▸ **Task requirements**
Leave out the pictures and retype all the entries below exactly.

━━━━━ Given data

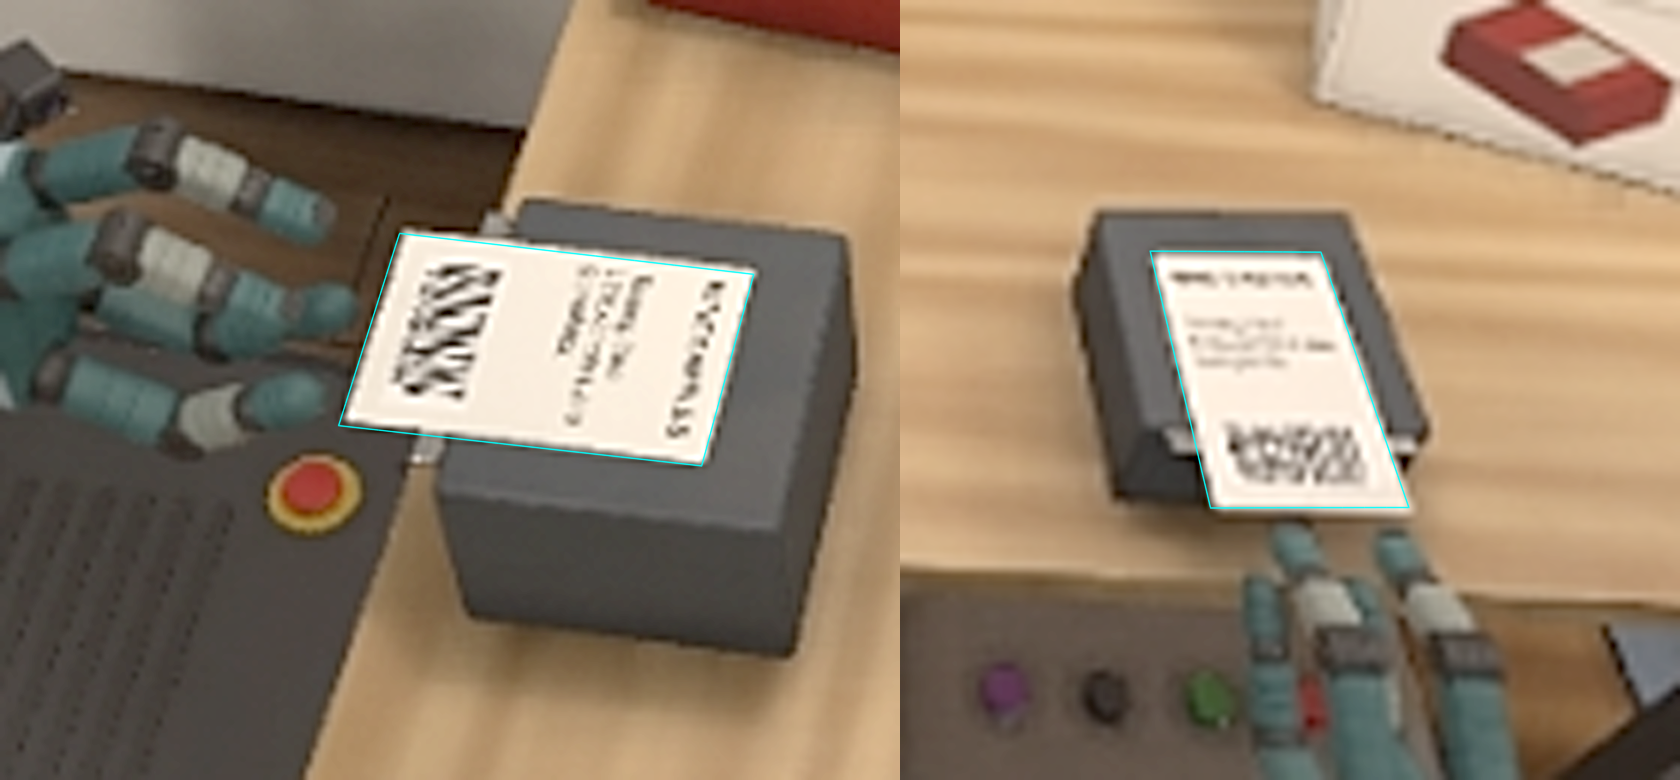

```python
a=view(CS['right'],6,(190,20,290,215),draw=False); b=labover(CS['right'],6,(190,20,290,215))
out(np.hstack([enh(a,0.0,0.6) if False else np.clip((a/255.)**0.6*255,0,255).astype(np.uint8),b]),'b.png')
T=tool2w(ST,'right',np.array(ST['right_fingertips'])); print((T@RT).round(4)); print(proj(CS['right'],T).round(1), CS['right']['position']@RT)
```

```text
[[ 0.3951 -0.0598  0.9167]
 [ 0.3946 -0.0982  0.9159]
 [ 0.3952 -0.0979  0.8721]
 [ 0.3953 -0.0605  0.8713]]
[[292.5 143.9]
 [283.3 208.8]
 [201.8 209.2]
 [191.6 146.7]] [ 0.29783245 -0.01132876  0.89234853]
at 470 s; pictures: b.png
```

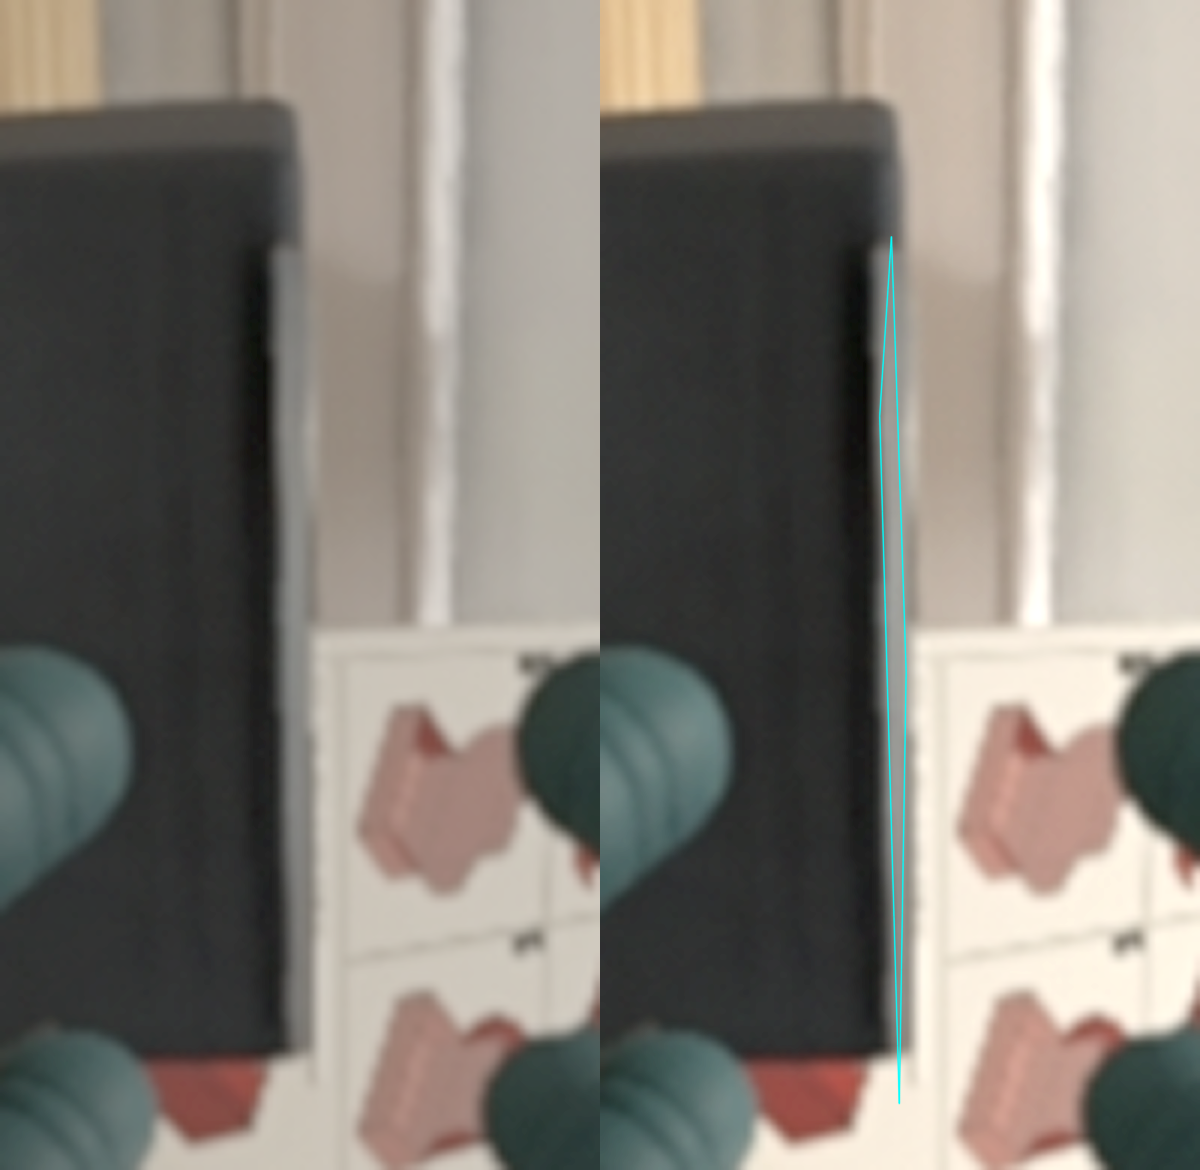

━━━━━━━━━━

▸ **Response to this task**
```python
a=view(CS['right'],6,(190,20,290,215),draw=False); b=labover(CS['right'],6,(190,20,290,215))
out(np.hstack([enh(a,0.0,0.6) if False else np.clip((a/255.)**0.6*255,0,255).astype(np.uint8),b]),'b.png')
T=tool2w(ST,'right',np.array(ST['right_fingertips'])); print((T@RT).round(4)); print(proj(CS['right'],T).round(1), CS['right']['position']@RT)
```

```text
[[ 0.3951 -0.0598  0.9167]
 [ 0.3946 -0.0982  0.9159]
 [ 0.3952 -0.0979  0.8721]
 [ 0.3953 -0.0605  0.8713]]
[[292.5 143.9]
 [283.3 208.8]
 [201.8 209.2]
 [191.6 146.7]] [ 0.29783245 -0.01132876  0.89234853]
at 470 s; pictures: b.png
```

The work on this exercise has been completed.